The Practical Economist


Economic & Market Analysis

Latest Economic Indications

S&P 500 Index - The Index finished at 2459.27, up 1.4% over last week.

US Dollar Index - The Index finished at 95.11, down 0.9% from last week.

Gold - Gold finished at 1218.90, down 0.5% from last week.

Commodities - The Index finished at 82.70, up 1.1% from last week.  

10-Year Government Bond Yield - The yield finished at 2.33%, down 6 basis points from last week.      

This is not the week (or fortnight) to over-read into the economic data.  You want the take-away from 10,000 feet?  The data came in satisfactorily.

Let's start with the labor market.  Employment continued to grow, with the figure of Net Newly Employed having grown 140,000 last month.  That translates to the ranks of the employed rising at a 1.3% annualized rate.

Make no mistake: these are good numbers, but they're not consistent with the language Fed Chair Yellen uses when she characterizes the economy as being at full employment.  That's decidedly untrue: the Employment Rate is unchanged over last month, at 60.3% and is about two percentage points shy of being able to be characterized as being at full employment.

Remember Yellen's remarks.  She is not a person who speaks casually.  When she intentionally mischaracterizes the labor picture, you can be certain that she's setting listeners up for something.  Pay very close attention to the next press conference she gives.

Industrial Output data got released late in the week and the data continues to be...interesting.  The good news--and possibly inflationary news--is production rose 1.4% last month.  The 12-month rolling average Index is at 103.6.  That figure is mildly good.  However, it is roughly the same level as that of July 2008.  If you remember July 2008, the economy was slowly up very quickly at that time.  Now let's look at Factory Utilization.  It's the highest it's been since July of last year, but...if you look back before that it's the lowest it's been since September 2011. 

In other words, we think the conclusion that inflationary forces are rapidly gathering is very premature.

And that takes us to Retail Sales.  Core Retail Sales, adjusted for inflation rose 9.4%...and that's a very high figure,'s very misleading and reflecting a spike in Sales that occurred three months ago.  In fact, unadjusted for inflation, Core Sales rose a very moderate 3.0% last month.  That's the slowest increase since November.

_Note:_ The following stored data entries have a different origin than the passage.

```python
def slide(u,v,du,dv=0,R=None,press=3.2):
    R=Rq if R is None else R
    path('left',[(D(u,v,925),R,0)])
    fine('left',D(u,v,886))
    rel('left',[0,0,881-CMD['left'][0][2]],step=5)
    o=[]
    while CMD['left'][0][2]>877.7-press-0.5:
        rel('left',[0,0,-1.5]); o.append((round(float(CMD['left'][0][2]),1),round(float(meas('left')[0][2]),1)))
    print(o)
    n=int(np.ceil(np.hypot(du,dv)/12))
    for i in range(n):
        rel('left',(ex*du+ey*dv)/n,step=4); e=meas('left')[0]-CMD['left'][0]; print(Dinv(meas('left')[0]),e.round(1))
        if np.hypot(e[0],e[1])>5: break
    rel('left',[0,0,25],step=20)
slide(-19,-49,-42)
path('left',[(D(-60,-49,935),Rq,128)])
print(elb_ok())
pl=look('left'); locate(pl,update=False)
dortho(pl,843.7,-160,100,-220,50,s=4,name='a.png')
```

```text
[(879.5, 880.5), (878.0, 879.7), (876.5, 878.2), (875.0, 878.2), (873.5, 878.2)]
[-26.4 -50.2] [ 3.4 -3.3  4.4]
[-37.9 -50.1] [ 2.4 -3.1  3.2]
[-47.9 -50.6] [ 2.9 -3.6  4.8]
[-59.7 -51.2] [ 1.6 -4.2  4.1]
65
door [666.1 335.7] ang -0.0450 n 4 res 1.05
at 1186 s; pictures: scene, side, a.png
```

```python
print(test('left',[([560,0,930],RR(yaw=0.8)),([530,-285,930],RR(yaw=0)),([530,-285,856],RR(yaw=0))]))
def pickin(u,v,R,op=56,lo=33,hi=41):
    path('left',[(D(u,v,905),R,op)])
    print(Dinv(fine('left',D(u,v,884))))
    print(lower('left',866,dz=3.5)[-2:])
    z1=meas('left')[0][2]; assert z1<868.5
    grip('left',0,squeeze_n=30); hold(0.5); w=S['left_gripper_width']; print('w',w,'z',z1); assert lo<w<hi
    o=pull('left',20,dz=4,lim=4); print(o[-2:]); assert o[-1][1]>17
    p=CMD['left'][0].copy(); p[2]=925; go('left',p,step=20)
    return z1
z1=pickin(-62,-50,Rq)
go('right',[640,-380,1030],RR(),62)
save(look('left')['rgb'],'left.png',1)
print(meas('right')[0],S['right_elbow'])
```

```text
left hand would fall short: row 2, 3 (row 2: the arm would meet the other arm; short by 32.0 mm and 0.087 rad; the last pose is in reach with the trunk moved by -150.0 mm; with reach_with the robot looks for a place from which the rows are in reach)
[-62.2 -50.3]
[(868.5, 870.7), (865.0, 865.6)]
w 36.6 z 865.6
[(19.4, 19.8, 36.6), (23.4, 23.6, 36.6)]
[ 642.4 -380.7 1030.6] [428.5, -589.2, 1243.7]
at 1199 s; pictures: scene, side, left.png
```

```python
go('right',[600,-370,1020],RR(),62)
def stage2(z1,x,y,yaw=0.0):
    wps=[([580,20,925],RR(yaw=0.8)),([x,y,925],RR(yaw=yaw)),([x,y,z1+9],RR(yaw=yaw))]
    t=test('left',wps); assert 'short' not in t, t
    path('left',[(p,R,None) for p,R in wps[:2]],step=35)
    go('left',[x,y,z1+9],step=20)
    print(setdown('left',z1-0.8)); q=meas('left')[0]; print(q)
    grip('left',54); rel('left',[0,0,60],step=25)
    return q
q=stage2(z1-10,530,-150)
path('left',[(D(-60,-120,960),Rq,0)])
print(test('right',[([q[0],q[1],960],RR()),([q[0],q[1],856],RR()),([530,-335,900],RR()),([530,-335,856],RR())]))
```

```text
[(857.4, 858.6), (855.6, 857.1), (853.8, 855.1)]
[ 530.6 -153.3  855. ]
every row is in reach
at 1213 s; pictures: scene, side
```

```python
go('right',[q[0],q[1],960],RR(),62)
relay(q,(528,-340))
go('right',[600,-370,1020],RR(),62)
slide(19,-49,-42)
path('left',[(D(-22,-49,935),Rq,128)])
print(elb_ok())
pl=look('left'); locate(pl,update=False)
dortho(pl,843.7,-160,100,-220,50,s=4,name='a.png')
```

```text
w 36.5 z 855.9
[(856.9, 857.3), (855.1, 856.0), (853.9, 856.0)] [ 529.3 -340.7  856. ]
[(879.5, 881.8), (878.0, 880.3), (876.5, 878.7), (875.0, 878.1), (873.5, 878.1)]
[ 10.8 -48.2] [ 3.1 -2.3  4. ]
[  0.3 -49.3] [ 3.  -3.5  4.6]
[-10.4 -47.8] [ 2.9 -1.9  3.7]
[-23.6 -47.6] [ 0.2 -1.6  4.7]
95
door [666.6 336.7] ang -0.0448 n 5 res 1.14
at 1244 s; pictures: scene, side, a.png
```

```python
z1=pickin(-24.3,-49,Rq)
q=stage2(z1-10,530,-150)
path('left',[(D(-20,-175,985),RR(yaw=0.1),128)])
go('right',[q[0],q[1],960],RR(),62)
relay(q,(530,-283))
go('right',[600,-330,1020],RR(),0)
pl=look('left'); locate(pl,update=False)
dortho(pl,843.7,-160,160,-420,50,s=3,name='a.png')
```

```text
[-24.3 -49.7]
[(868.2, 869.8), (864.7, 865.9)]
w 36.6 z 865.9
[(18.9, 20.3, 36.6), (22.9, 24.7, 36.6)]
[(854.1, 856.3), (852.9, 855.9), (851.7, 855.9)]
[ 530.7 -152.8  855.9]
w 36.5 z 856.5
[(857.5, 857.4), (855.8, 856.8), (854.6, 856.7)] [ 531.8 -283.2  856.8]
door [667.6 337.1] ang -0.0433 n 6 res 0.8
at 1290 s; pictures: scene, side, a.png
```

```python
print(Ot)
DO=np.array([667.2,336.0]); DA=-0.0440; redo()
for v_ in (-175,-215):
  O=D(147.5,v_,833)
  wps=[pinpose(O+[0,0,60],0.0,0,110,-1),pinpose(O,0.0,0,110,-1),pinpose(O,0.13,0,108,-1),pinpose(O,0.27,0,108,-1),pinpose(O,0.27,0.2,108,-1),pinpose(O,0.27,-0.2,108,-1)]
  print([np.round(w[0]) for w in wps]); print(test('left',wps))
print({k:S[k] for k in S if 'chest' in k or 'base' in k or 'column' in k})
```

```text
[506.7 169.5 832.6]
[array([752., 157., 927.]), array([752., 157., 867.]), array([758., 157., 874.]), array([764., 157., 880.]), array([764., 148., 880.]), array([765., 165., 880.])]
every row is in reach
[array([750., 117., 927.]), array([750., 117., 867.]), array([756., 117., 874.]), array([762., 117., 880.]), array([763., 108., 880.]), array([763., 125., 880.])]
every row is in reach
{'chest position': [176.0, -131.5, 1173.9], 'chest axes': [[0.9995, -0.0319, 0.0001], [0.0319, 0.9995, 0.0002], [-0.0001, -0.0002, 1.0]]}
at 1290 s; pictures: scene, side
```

Are we trying to make you conjure a tough picture in your mind?  No!  We're trying to ensure you conjure a realistic picture.  Keep in mind our short-term forecast: it's not a picture of contraction so much as one of gentle softening.

And that takes us to the market's reaction to the week.  In preparation for discussing what the market did, have you taken a look at the market's chief week-ending indicators, above?

First let's dispose of a couple of minor observations.

1.  Notice that decline in Gold in the face of a lower Dollar?  What that tells you is that the Market is decidedly not too concerned about inflation in the short-term.

2.  See that higher commodity index figure in the face of a lower Dollar?  That is completely intuitive and nothing to particularly get exercised about.

What you really what to pay attention to:

1.  The long-term bond yield is slightly lower in the face of an unchanged Fed Funds rate.

2.  The yield curve (spread of yield on long-term bonds over short-term bonds) shows just slight compression. 

In other words, this is the picture of a market that appears to be preparing for just a slight slowdown.  If the Market expected much else, you should have expected to see a much greater effect on the yield curve.

Not to get too technical, but we want you to notice that we draw a distinction between the short-term interest rate that the market determines based off the Fed Funds rate and the actual Fed Funds rate, itself.  Why is this significant?  Even as the Fed Funds rate was unchanged week-over-week, you will notice that the market pushed the actual three-month short-term rate down...ever so slightly....but just enough to be different...and to to reinforce the fact that the market is expecting gentle economic compression in the short-term.